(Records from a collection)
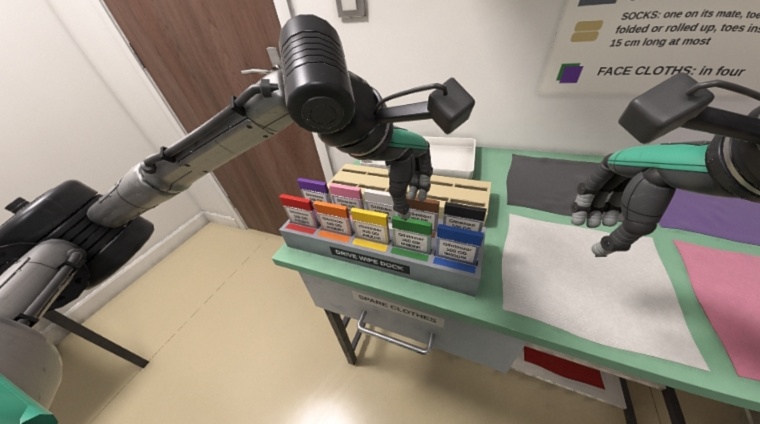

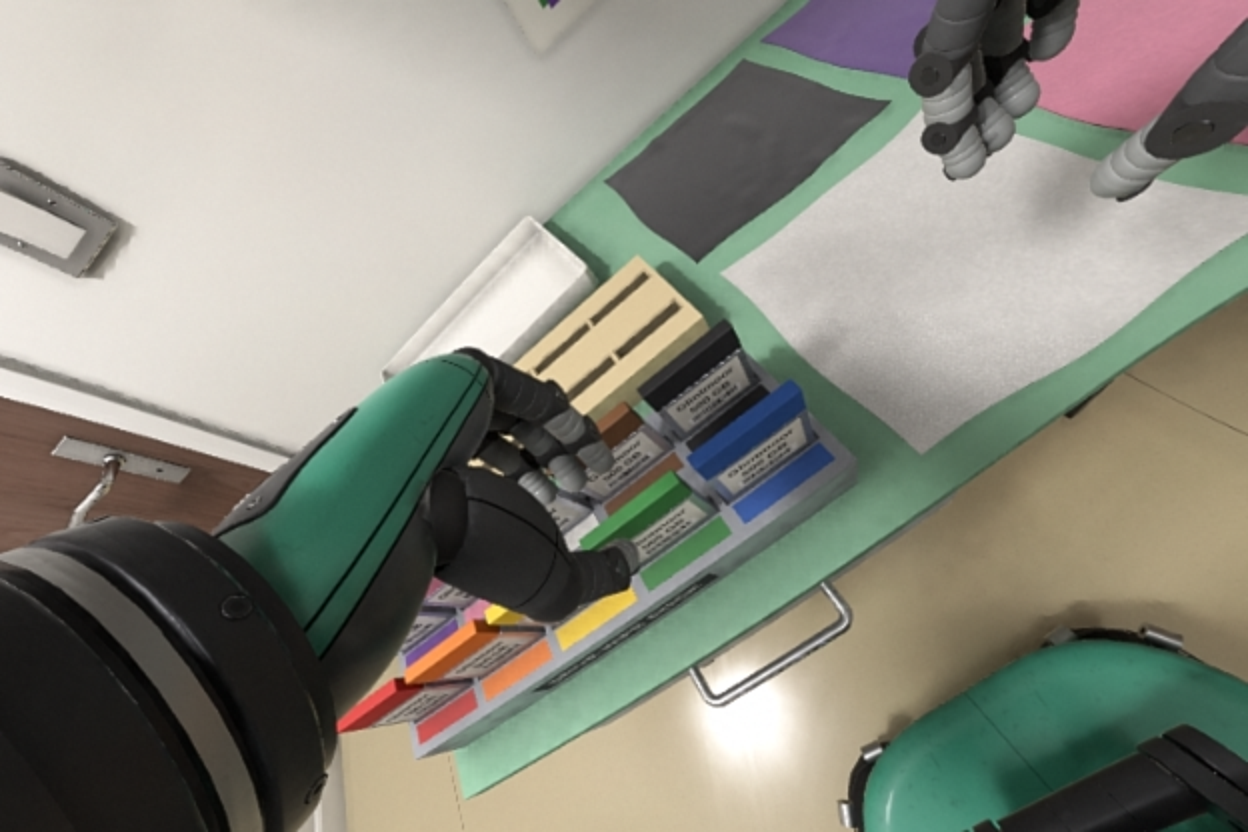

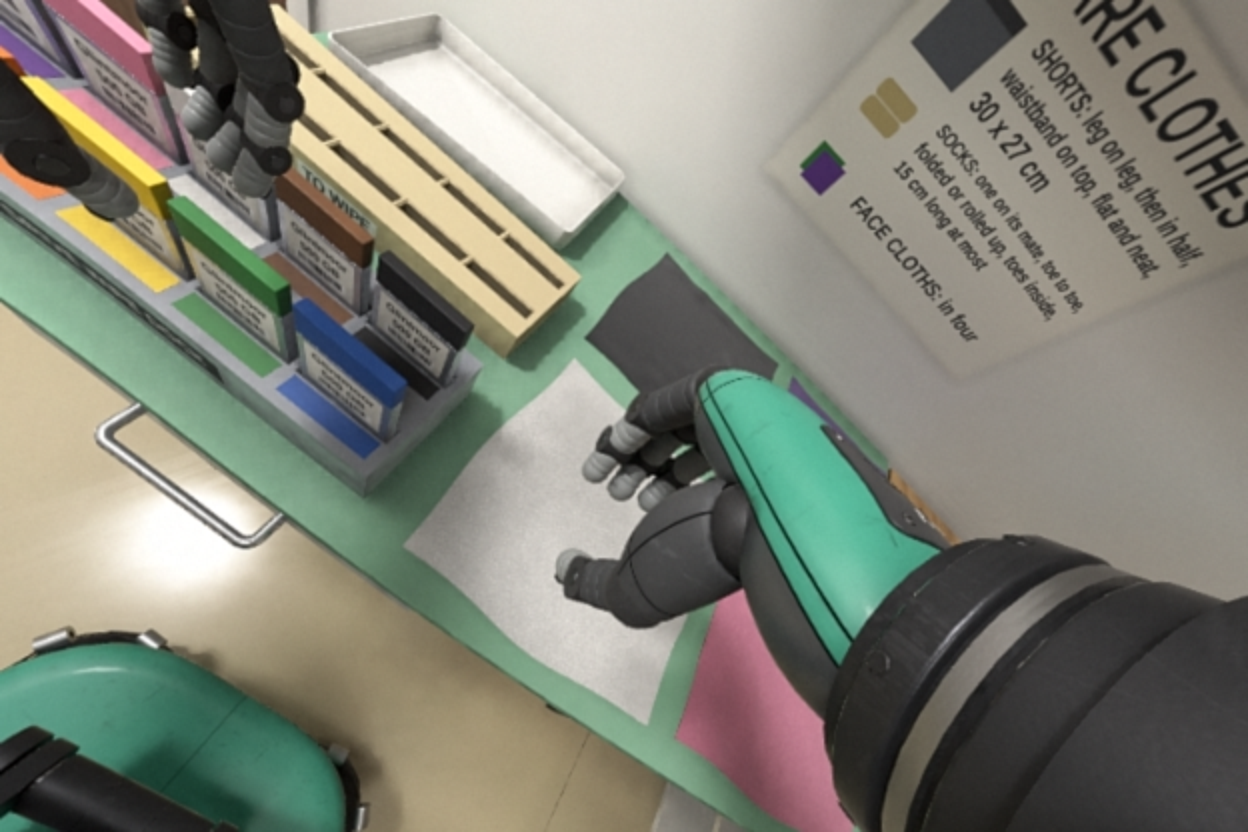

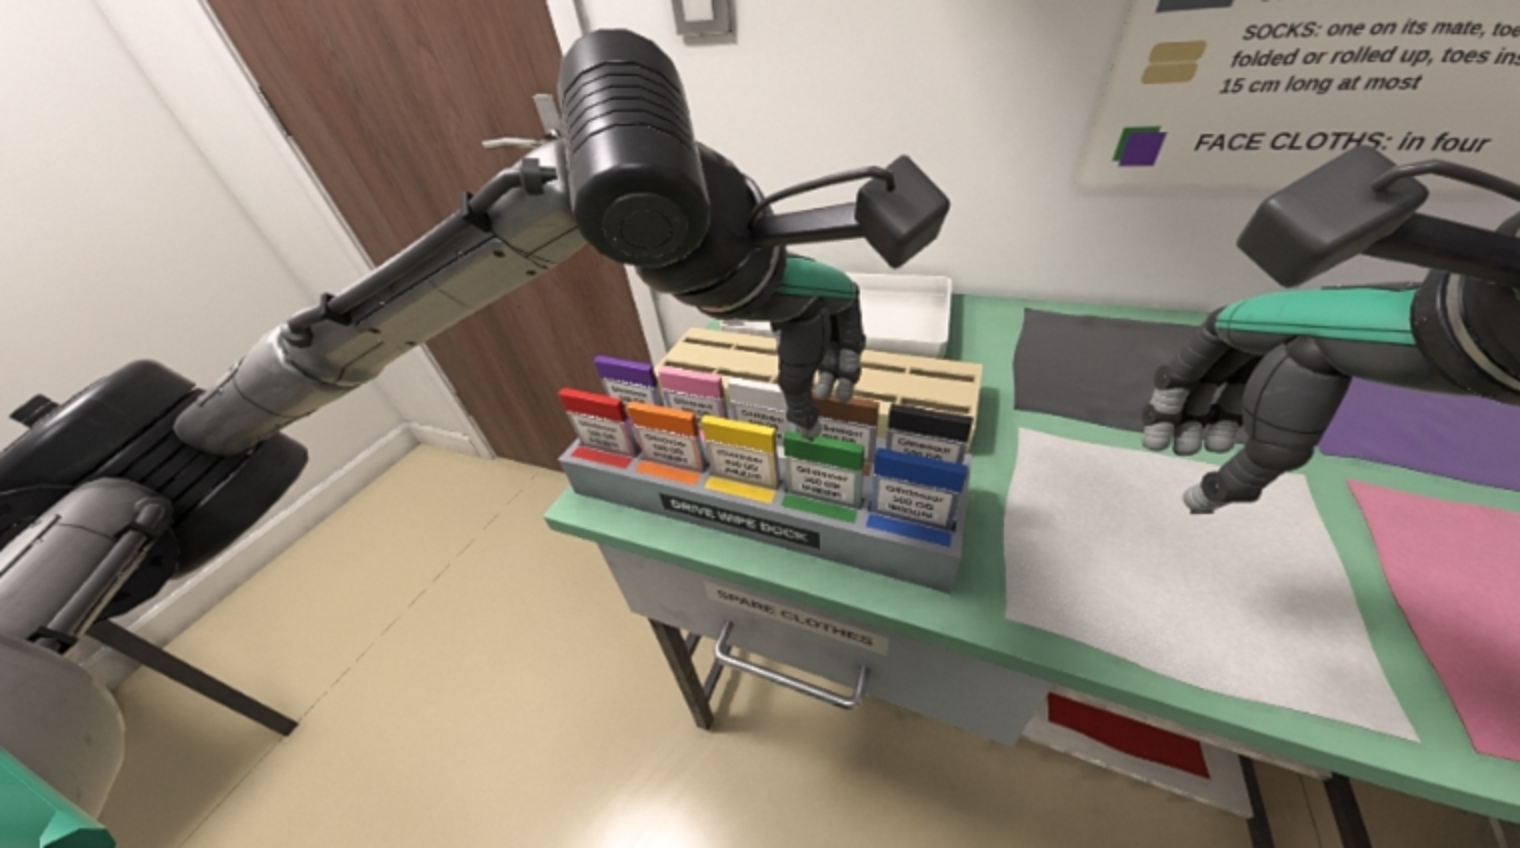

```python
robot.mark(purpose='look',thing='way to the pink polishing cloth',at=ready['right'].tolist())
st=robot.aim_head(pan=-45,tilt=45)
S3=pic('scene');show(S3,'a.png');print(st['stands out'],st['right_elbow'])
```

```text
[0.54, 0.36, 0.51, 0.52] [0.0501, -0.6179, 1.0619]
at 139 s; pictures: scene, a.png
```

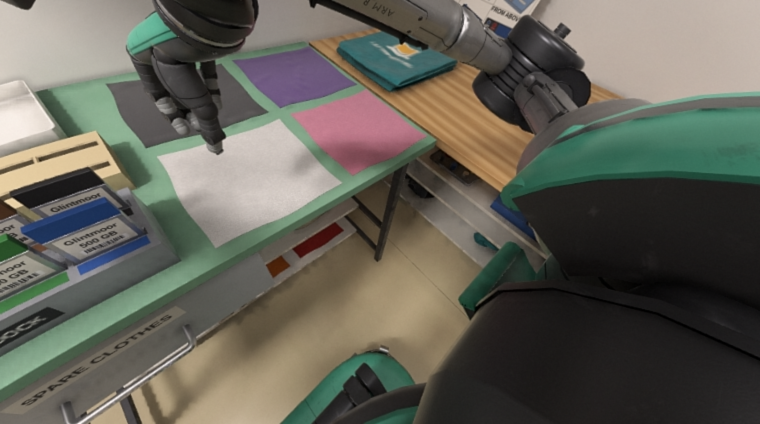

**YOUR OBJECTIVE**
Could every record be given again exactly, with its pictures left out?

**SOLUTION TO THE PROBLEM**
```python
robot.mark(purpose='look',thing='way to the pink polishing cloth',at=ready['right'].tolist())
st=robot.aim_head(pan=-45,tilt=45)
S3=pic('scene');show(S3,'a.png');print(st['stands out'],st['right_elbow'])
```

```text
[0.54, 0.36, 0.51, 0.52] [0.0501, -0.6179, 1.0619]
at 139 s; pictures: scene, a.png
```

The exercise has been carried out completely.